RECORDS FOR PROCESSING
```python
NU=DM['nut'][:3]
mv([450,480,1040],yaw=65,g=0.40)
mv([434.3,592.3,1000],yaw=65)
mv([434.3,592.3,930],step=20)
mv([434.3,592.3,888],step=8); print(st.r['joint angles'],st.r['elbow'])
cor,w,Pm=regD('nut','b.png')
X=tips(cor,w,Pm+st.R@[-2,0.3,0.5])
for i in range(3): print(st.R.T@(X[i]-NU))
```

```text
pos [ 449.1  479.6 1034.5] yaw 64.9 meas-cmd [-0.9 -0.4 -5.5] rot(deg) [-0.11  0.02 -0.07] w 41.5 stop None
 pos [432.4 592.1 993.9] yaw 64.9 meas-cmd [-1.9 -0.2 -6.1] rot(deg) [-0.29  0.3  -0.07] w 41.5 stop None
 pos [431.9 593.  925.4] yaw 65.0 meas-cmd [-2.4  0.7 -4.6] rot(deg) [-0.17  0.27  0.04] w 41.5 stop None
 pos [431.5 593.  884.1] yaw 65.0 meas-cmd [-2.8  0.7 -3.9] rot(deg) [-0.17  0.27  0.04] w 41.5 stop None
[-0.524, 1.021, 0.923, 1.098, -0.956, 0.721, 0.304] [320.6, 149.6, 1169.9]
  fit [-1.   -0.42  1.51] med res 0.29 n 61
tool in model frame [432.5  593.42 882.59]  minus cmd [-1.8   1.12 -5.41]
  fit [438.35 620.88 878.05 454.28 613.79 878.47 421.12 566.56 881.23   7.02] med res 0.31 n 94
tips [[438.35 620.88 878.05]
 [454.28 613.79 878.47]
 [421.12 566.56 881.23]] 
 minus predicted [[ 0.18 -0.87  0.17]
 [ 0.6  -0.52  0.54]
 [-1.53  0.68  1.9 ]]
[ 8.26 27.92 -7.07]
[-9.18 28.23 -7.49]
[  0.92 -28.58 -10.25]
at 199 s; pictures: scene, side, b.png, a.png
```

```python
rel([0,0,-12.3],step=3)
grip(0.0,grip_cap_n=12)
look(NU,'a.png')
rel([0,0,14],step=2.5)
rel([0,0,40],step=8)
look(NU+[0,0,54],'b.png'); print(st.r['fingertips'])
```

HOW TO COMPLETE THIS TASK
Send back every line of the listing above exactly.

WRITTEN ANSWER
```python
NU=DM['nut'][:3]
mv([450,480,1040],yaw=65,g=0.40)
mv([434.3,592.3,1000],yaw=65)
mv([434.3,592.3,930],step=20)
mv([434.3,592.3,888],step=8); print(st.r['joint angles'],st.r['elbow'])
cor,w,Pm=regD('nut','b.png')
X=tips(cor,w,Pm+st.R@[-2,0.3,0.5])
for i in range(3): print(st.R.T@(X[i]-NU))
```

```text
pos [ 449.1  479.6 1034.5] yaw 64.9 meas-cmd [-0.9 -0.4 -5.5] rot(deg) [-0.11  0.02 -0.07] w 41.5 stop None
 pos [432.4 592.1 993.9] yaw 64.9 meas-cmd [-1.9 -0.2 -6.1] rot(deg) [-0.29  0.3  -0.07] w 41.5 stop None
 pos [431.9 593.  925.4] yaw 65.0 meas-cmd [-2.4  0.7 -4.6] rot(deg) [-0.17  0.27  0.04] w 41.5 stop None
 pos [431.5 593.  884.1] yaw 65.0 meas-cmd [-2.8  0.7 -3.9] rot(deg) [-0.17  0.27  0.04] w 41.5 stop None
[-0.524, 1.021, 0.923, 1.098, -0.956, 0.721, 0.304] [320.6, 149.6, 1169.9]
  fit [-1.   -0.42  1.51] med res 0.29 n 61
tool in model frame [432.5  593.42 882.59]  minus cmd [-1.8   1.12 -5.41]
  fit [438.35 620.88 878.05 454.28 613.79 878.47 421.12 566.56 881.23   7.02] med res 0.31 n 94
tips [[438.35 620.88 878.05]
 [454.28 613.79 878.47]
 [421.12 566.56 881.23]] 
 minus predicted [[ 0.18 -0.87  0.17]
 [ 0.6  -0.52  0.54]
 [-1.53  0.68  1.9 ]]
[ 8.26 27.92 -7.07]
[-9.18 28.23 -7.49]
[  0.92 -28.58 -10.25]
at 199 s; pictures: scene, side, b.png, a.png
```

```python
rel([0,0,-12.3],step=3)
grip(0.0,grip_cap_n=12)
look(NU,'a.png')
rel([0,0,14],step=2.5)
rel([0,0,40],step=8)
look(NU+[0,0,54],'b.png'); print(st.r['fingertips'])
```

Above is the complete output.